S’agissant des organophosphorés, leur usage est très limité aujourd’hui en France et les produits à base de malathion ne sont plus autorisés sur le territoire. L’Efsa a été informée des signaux sanitaires identifiés par la phytopharmacovigilance sur cette substance alors que son approbation européenne est en cours de ré-examen.
Intégrer toutes les données scientifiques disponibles pour l’évaluation des produits phytopharmaceutiques
Les signaux soulignent l’importance d’une mise à jour régulière de l’évaluation des risques pour chaque substance et produit phytopharmaceutique. Cette vigilance est d’autant plus cruciale pour les substances phytopharmaceutiques approuvées pour de longues durées. L’Anses rappelle que la réglementation européenne permet de demander la révision de l’approbation d’une substance active lorsque de nouvelles connaissances scientifiques et techniques la remettent en question.

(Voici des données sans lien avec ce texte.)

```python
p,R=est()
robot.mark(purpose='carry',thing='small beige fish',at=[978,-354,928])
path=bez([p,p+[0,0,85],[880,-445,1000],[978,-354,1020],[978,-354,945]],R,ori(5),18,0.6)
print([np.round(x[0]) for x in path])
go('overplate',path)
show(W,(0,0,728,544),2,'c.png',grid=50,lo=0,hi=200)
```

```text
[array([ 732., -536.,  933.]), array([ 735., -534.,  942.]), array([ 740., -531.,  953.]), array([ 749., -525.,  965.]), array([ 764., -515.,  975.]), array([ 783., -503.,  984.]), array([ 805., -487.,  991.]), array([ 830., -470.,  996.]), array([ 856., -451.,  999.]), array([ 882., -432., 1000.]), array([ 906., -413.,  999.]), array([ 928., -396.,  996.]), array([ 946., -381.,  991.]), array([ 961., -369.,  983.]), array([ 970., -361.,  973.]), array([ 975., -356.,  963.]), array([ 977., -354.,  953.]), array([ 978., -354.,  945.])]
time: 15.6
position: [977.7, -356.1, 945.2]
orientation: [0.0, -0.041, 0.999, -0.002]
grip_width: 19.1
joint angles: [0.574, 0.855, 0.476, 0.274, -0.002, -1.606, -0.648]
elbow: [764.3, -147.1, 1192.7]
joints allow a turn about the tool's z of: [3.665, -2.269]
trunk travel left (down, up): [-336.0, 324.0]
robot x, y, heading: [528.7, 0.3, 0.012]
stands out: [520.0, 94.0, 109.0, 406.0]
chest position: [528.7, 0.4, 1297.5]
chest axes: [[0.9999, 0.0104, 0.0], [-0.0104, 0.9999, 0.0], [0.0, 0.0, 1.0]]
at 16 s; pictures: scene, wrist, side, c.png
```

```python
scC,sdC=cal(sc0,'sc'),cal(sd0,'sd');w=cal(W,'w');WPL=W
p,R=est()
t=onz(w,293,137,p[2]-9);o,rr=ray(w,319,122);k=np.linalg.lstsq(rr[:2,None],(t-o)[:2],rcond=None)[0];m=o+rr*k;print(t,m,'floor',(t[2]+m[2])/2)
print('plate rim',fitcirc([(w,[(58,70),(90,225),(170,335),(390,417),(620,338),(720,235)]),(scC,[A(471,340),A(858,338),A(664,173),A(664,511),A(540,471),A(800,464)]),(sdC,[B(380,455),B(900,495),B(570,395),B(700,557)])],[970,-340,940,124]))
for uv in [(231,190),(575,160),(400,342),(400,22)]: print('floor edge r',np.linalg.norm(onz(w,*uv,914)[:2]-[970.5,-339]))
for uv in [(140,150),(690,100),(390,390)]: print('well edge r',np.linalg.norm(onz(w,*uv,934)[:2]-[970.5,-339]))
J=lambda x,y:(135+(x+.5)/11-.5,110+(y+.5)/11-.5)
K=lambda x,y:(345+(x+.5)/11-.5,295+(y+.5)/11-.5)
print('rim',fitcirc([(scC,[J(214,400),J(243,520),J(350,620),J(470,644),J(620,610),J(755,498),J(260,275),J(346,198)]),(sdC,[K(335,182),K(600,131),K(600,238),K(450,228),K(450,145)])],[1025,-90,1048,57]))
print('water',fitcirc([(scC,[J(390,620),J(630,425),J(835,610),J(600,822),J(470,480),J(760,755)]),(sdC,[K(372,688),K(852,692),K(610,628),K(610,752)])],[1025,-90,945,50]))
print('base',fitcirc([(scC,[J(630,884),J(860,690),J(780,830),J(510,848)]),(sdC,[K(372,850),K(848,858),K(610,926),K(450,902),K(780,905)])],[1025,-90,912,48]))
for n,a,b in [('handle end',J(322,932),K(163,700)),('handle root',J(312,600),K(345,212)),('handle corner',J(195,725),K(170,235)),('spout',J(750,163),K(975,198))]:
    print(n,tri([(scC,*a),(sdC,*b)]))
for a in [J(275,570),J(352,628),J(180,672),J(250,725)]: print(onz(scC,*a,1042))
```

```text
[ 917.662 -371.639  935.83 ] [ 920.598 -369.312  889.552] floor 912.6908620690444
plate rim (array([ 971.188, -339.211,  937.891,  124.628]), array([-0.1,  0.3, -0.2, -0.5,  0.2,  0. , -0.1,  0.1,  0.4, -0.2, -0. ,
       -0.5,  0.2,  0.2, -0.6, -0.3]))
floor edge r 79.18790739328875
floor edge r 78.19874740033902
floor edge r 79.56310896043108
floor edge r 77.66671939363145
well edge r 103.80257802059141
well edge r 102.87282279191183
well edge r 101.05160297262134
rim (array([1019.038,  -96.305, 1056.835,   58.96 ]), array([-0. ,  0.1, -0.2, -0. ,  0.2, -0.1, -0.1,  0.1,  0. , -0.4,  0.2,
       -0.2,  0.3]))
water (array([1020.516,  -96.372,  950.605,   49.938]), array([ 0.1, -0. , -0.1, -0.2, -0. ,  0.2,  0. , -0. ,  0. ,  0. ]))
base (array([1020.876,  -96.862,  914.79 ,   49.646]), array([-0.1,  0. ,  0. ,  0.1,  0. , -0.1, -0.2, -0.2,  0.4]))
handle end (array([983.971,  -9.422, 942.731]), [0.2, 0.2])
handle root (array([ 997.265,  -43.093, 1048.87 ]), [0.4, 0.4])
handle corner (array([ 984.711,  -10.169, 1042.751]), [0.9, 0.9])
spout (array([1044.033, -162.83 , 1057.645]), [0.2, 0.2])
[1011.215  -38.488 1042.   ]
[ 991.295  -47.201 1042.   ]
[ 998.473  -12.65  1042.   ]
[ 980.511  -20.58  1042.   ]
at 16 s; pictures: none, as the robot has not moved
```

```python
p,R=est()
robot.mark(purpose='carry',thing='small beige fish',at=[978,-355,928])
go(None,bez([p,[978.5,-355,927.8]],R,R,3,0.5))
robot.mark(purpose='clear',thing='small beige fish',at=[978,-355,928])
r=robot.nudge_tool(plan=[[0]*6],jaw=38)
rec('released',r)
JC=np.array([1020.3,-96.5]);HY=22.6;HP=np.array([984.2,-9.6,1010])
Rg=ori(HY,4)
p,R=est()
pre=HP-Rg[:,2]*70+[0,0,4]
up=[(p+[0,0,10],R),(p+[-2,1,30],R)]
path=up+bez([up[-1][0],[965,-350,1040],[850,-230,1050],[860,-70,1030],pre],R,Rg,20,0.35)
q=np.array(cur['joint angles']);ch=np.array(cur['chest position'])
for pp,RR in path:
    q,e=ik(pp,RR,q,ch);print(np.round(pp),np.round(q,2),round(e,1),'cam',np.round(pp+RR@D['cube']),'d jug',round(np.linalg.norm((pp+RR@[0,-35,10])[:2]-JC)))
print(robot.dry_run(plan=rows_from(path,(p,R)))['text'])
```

De plus, lors des réexamens des produits et substances et du renouvellement des décisions, l’Agence insiste sur la nécessité d’exploiter toute la littérature scientifique disponible et pertinente, y compris les études épidémiologiques et les signaux et alertes issus des systèmes de vigilance. L’évolution constante des méthodologies d’évaluation est également fondamentale et l’Anses réaffirme son engagement à y contribuer, dans le cadre des travaux harmonisés par l’Efsa.
Cependant, l’interprétation des données épidémiologiques, et plus généralement des données de vigilance, reste fortement limitée par les difficultés à accéder aux données précises sur les applications réelles, actuelles et passées des produits. C’est pourquoi l’Anses réitère sa recommandation de rendre accessibles les données d’utilisation des produits phytopharmaceutiques et de les conserver sur le long terme.
Enfin, l’Agence rappelle que la réduction des utilisations au strict nécessaire est un élément de maîtrise essentiel des risques pour les produits biocides, vétérinaires ou phytopharmaceutique, que ce soit dans les cadres professionnel ou domestique, du fait de leur effets pharmacologiques et/ou toxicologiques avérés.